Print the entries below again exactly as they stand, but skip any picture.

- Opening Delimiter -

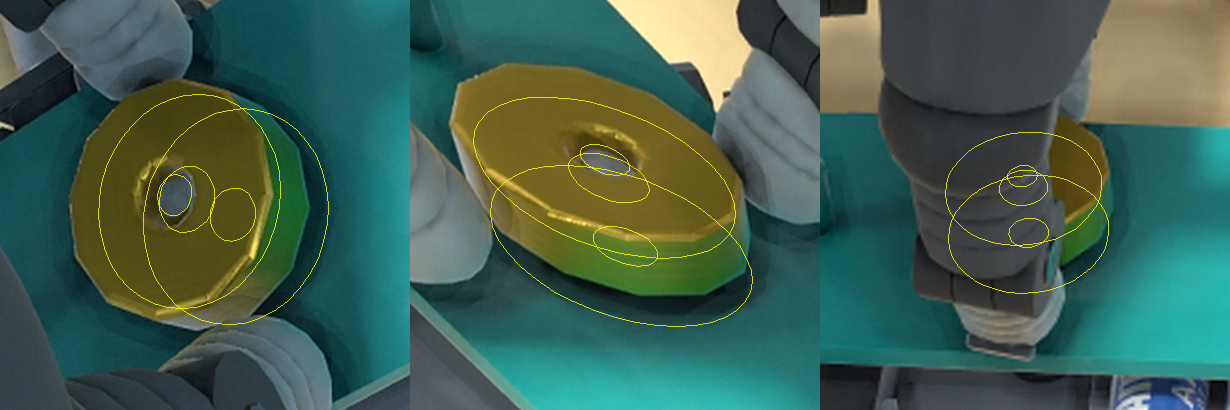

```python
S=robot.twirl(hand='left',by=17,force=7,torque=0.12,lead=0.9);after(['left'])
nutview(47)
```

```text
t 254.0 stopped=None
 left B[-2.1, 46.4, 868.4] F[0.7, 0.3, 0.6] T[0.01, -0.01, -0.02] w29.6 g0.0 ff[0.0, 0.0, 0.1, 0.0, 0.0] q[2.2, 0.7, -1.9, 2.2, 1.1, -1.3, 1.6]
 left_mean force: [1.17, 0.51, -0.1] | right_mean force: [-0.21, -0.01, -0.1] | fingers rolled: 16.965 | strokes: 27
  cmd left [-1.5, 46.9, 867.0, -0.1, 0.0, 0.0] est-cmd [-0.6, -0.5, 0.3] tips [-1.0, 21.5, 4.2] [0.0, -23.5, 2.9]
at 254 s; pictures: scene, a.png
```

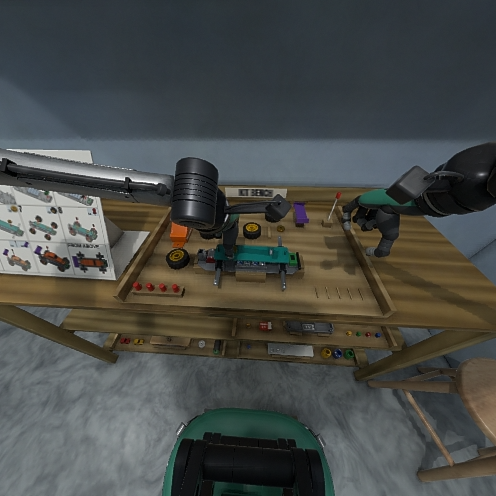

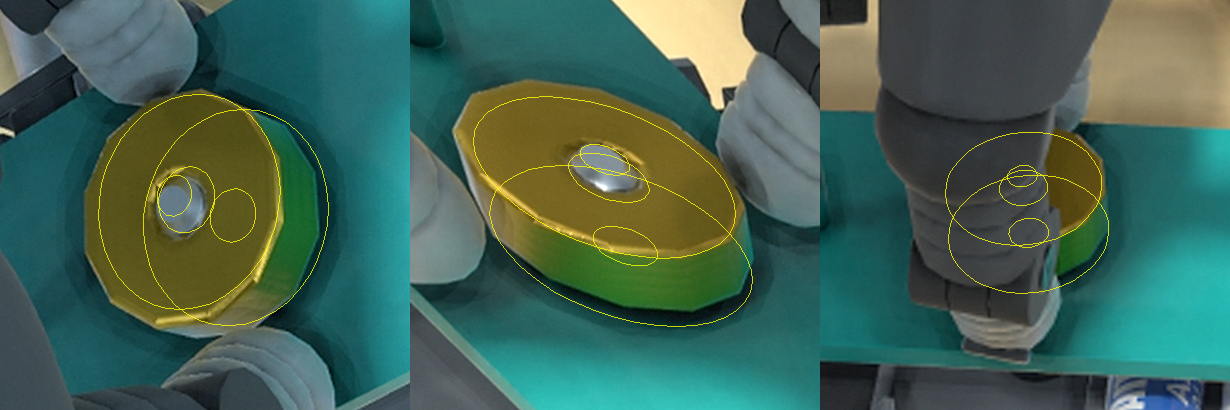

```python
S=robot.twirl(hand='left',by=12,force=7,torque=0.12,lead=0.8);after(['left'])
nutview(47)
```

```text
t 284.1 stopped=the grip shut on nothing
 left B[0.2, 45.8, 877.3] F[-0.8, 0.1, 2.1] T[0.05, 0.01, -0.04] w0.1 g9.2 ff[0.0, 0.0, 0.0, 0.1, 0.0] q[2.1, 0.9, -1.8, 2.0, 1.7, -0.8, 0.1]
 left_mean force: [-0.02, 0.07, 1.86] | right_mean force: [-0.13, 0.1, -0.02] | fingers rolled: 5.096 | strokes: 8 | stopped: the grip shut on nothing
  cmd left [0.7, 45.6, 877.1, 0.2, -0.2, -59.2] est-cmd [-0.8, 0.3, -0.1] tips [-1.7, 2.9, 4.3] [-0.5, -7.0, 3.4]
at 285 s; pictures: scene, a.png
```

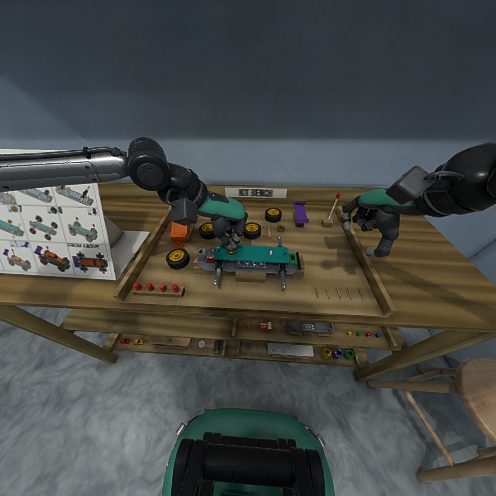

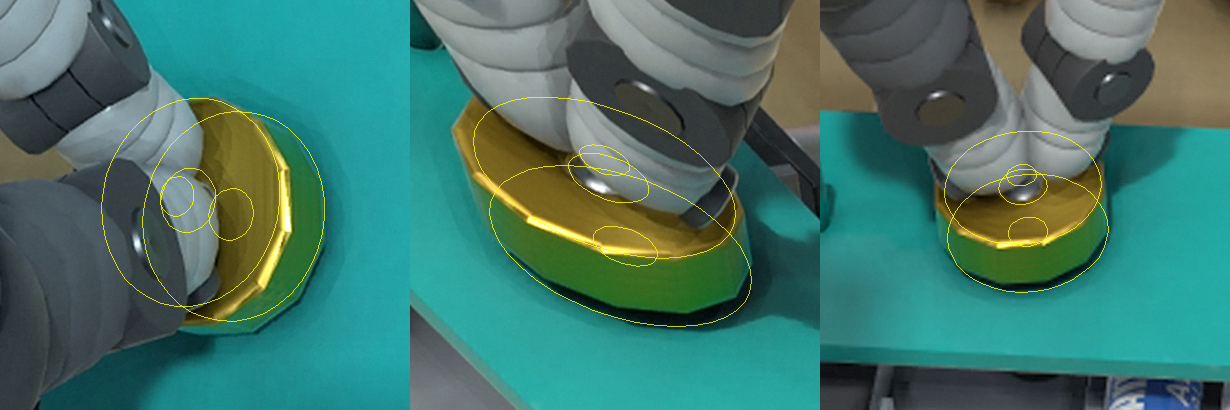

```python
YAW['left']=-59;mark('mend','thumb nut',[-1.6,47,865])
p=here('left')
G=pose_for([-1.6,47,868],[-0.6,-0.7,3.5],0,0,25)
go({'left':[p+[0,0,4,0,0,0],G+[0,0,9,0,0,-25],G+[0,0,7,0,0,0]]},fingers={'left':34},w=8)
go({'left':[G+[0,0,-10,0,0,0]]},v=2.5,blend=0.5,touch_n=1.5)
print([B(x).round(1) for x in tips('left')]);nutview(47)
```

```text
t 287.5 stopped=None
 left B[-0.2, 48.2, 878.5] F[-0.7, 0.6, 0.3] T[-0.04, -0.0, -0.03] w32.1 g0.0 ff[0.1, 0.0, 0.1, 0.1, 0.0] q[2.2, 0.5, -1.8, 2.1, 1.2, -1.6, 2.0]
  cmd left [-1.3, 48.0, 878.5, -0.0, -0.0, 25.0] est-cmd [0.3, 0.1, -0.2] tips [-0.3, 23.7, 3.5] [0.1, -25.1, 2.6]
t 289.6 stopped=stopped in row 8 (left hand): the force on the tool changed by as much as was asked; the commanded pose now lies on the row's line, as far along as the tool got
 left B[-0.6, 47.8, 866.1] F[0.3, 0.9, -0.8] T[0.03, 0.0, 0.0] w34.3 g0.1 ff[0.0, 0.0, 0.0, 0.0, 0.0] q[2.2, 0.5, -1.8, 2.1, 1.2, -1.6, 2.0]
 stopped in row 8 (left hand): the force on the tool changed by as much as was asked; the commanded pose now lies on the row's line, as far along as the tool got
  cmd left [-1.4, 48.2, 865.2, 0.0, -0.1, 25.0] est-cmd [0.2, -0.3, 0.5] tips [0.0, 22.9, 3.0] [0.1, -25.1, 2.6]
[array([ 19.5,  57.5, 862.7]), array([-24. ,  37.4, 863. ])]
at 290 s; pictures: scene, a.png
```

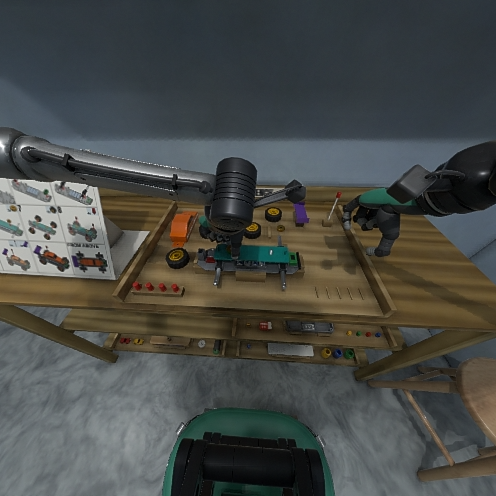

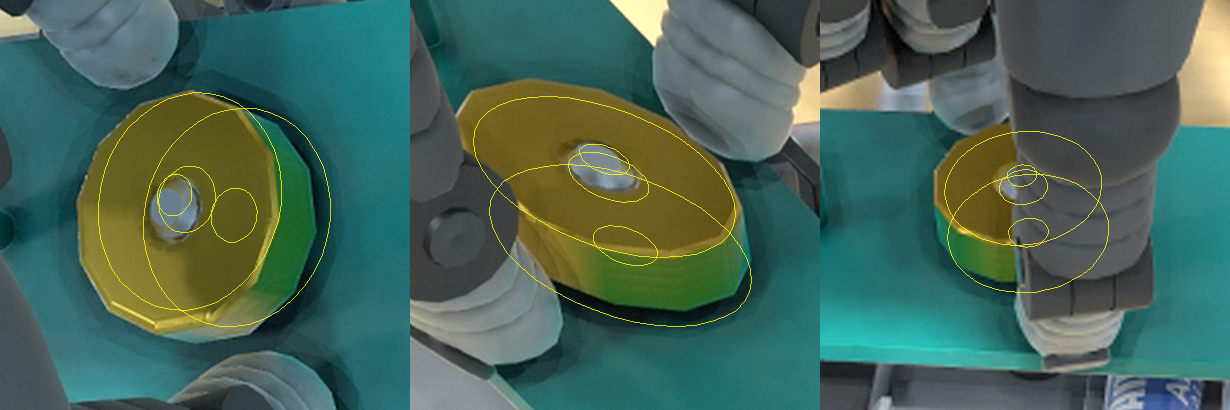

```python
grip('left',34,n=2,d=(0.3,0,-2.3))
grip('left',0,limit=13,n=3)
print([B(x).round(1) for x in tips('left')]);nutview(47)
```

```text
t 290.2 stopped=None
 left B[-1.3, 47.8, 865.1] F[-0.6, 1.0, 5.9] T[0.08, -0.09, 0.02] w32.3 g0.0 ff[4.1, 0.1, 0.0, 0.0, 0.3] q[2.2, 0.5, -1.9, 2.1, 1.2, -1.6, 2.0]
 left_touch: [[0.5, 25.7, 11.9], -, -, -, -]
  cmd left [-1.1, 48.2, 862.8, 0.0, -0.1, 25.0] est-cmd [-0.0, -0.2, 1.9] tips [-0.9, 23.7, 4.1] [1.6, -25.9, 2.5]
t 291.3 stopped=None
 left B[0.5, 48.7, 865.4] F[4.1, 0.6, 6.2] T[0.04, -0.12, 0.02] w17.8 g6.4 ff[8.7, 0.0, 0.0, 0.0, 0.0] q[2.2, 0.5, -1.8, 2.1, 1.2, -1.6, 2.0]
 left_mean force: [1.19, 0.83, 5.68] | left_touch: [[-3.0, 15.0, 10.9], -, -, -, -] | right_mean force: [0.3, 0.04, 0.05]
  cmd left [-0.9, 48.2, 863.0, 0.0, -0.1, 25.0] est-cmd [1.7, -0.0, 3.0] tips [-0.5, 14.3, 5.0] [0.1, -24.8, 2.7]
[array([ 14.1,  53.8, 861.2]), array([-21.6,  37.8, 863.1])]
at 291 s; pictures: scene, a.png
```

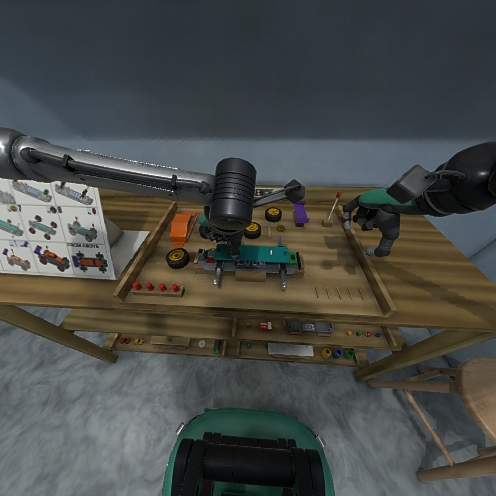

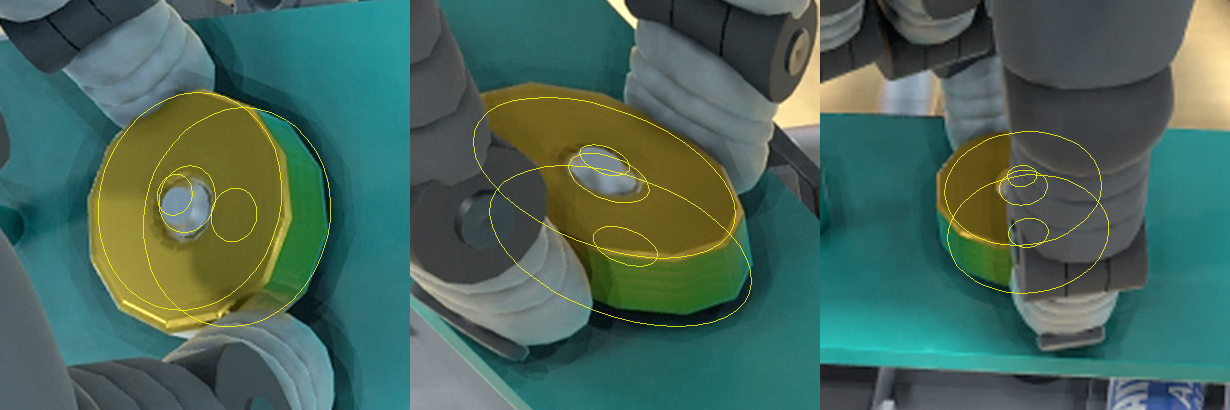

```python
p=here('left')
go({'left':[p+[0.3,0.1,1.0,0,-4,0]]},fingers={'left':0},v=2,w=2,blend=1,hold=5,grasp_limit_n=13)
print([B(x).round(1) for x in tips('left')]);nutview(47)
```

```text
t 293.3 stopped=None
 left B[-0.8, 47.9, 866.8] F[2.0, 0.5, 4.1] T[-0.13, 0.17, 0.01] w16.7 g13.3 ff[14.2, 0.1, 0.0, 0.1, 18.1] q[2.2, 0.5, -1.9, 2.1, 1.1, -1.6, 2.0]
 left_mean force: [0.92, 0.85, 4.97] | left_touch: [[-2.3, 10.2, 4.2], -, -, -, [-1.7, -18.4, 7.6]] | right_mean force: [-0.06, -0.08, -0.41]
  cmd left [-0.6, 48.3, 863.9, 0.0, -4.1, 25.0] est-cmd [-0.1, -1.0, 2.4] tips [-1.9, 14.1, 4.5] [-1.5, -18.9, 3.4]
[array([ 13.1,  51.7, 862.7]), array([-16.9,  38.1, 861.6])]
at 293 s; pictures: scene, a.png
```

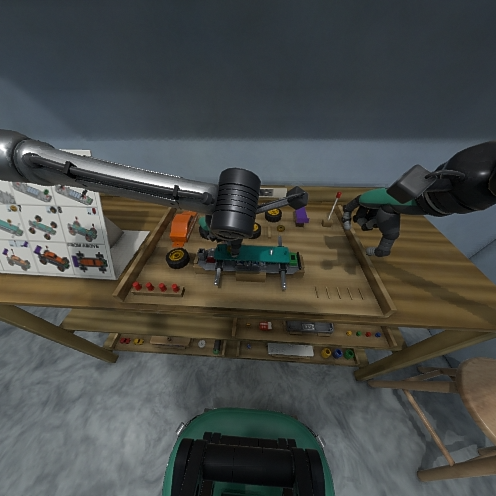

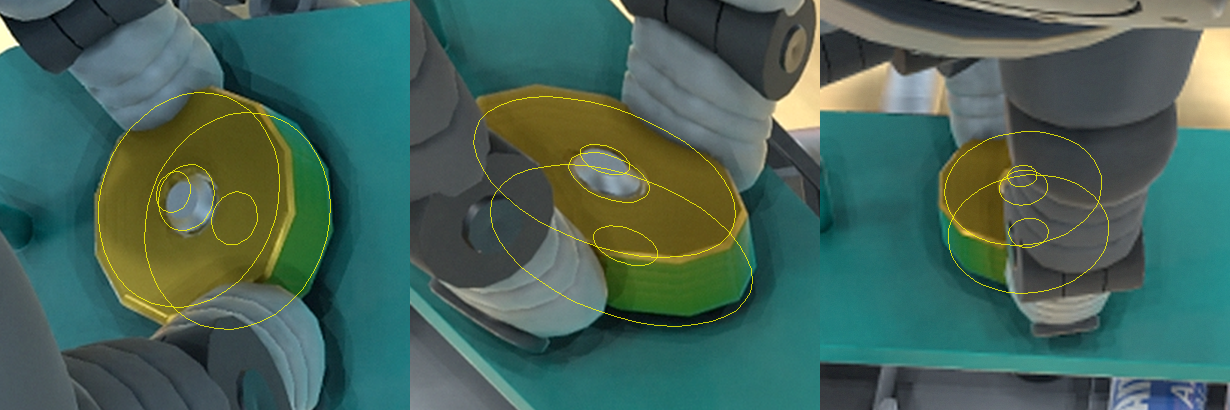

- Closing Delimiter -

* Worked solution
```python
S=robot.twirl(hand='left',by=17,force=7,torque=0.12,lead=0.9);after(['left'])
nutview(47)
```

```text
t 254.0 stopped=None
 left B[-2.1, 46.4, 868.4] F[0.7, 0.3, 0.6] T[0.01, -0.01, -0.02] w29.6 g0.0 ff[0.0, 0.0, 0.1, 0.0, 0.0] q[2.2, 0.7, -1.9, 2.2, 1.1, -1.3, 1.6]
 left_mean force: [1.17, 0.51, -0.1] | right_mean force: [-0.21, -0.01, -0.1] | fingers rolled: 16.965 | strokes: 27
  cmd left [-1.5, 46.9, 867.0, -0.1, 0.0, 0.0] est-cmd [-0.6, -0.5, 0.3] tips [-1.0, 21.5, 4.2] [0.0, -23.5, 2.9]
at 254 s; pictures: scene, a.png
```



```python
S=robot.twirl(hand='left',by=12,force=7,torque=0.12,lead=0.8);after(['left'])
nutview(47)
```

```text
t 284.1 stopped=the grip shut on nothing
 left B[0.2, 45.8, 877.3] F[-0.8, 0.1, 2.1] T[0.05, 0.01, -0.04] w0.1 g9.2 ff[0.0, 0.0, 0.0, 0.1, 0.0] q[2.1, 0.9, -1.8, 2.0, 1.7, -0.8, 0.1]
 left_mean force: [-0.02, 0.07, 1.86] | right_mean force: [-0.13, 0.1, -0.02] | fingers rolled: 5.096 | strokes: 8 | stopped: the grip shut on nothing
  cmd left [0.7, 45.6, 877.1, 0.2, -0.2, -59.2] est-cmd [-0.8, 0.3, -0.1] tips [-1.7, 2.9, 4.3] [-0.5, -7.0, 3.4]
at 285 s; pictures: scene, a.png
```



```python
YAW['left']=-59;mark('mend','thumb nut',[-1.6,47,865])
p=here('left')
G=pose_for([-1.6,47,868],[-0.6,-0.7,3.5],0,0,25)
go({'left':[p+[0,0,4,0,0,0],G+[0,0,9,0,0,-25],G+[0,0,7,0,0,0]]},fingers={'left':34},w=8)
go({'left':[G+[0,0,-10,0,0,0]]},v=2.5,blend=0.5,touch_n=1.5)
print([B(x).round(1) for x in tips('left')]);nutview(47)
```

```text
t 287.5 stopped=None
 left B[-0.2, 48.2, 878.5] F[-0.7, 0.6, 0.3] T[-0.04, -0.0, -0.03] w32.1 g0.0 ff[0.1, 0.0, 0.1, 0.1, 0.0] q[2.2, 0.5, -1.8, 2.1, 1.2, -1.6, 2.0]
  cmd left [-1.3, 48.0, 878.5, -0.0, -0.0, 25.0] est-cmd [0.3, 0.1, -0.2] tips [-0.3, 23.7, 3.5] [0.1, -25.1, 2.6]
t 289.6 stopped=stopped in row 8 (left hand): the force on the tool changed by as much as was asked; the commanded pose now lies on the row's line, as far along as the tool got
 left B[-0.6, 47.8, 866.1] F[0.3, 0.9, -0.8] T[0.03, 0.0, 0.0] w34.3 g0.1 ff[0.0, 0.0, 0.0, 0.0, 0.0] q[2.2, 0.5, -1.8, 2.1, 1.2, -1.6, 2.0]
 stopped in row 8 (left hand): the force on the tool changed by as much as was asked; the commanded pose now lies on the row's line, as far along as the tool got
  cmd left [-1.4, 48.2, 865.2, 0.0, -0.1, 25.0] est-cmd [0.2, -0.3, 0.5] tips [0.0, 22.9, 3.0] [0.1, -25.1, 2.6]
[array([ 19.5,  57.5, 862.7]), array([-24. ,  37.4, 863. ])]
at 290 s; pictures: scene, a.png
```



```python
grip('left',34,n=2,d=(0.3,0,-2.3))
grip('left',0,limit=13,n=3)
print([B(x).round(1) for x in tips('left')]);nutview(47)
```

```text
t 290.2 stopped=None
 left B[-1.3, 47.8, 865.1] F[-0.6, 1.0, 5.9] T[0.08, -0.09, 0.02] w32.3 g0.0 ff[4.1, 0.1, 0.0, 0.0, 0.3] q[2.2, 0.5, -1.9, 2.1, 1.2, -1.6, 2.0]
 left_touch: [[0.5, 25.7, 11.9], -, -, -, -]
  cmd left [-1.1, 48.2, 862.8, 0.0, -0.1, 25.0] est-cmd [-0.0, -0.2, 1.9] tips [-0.9, 23.7, 4.1] [1.6, -25.9, 2.5]
t 291.3 stopped=None
 left B[0.5, 48.7, 865.4] F[4.1, 0.6, 6.2] T[0.04, -0.12, 0.02] w17.8 g6.4 ff[8.7, 0.0, 0.0, 0.0, 0.0] q[2.2, 0.5, -1.8, 2.1, 1.2, -1.6, 2.0]
 left_mean force: [1.19, 0.83, 5.68] | left_touch: [[-3.0, 15.0, 10.9], -, -, -, -] | right_mean force: [0.3, 0.04, 0.05]
  cmd left [-0.9, 48.2, 863.0, 0.0, -0.1, 25.0] est-cmd [1.7, -0.0, 3.0] tips [-0.5, 14.3, 5.0] [0.1, -24.8, 2.7]
[array([ 14.1,  53.8, 861.2]), array([-21.6,  37.8, 863.1])]
at 291 s; pictures: scene, a.png
```



```python
p=here('left')
go({'left':[p+[0.3,0.1,1.0,0,-4,0]]},fingers={'left':0},v=2,w=2,blend=1,hold=5,grasp_limit_n=13)
print([B(x).round(1) for x in tips('left')]);nutview(47)
```

```text
t 293.3 stopped=None
 left B[-0.8, 47.9, 866.8] F[2.0, 0.5, 4.1] T[-0.13, 0.17, 0.01] w16.7 g13.3 ff[14.2, 0.1, 0.0, 0.1, 18.1] q[2.2, 0.5, -1.9, 2.1, 1.1, -1.6, 2.0]
 left_mean force: [0.92, 0.85, 4.97] | left_touch: [[-2.3, 10.2, 4.2], -, -, -, [-1.7, -18.4, 7.6]] | right_mean force: [-0.06, -0.08, -0.41]
  cmd left [-0.6, 48.3, 863.9, 0.0, -4.1, 25.0] est-cmd [-0.1, -1.0, 2.4] tips [-1.9, 14.1, 4.5] [-1.5, -18.9, 3.4]
[array([ 13.1,  51.7, 862.7]), array([-16.9,  38.1, 861.6])]
at 293 s; pictures: scene, a.png
```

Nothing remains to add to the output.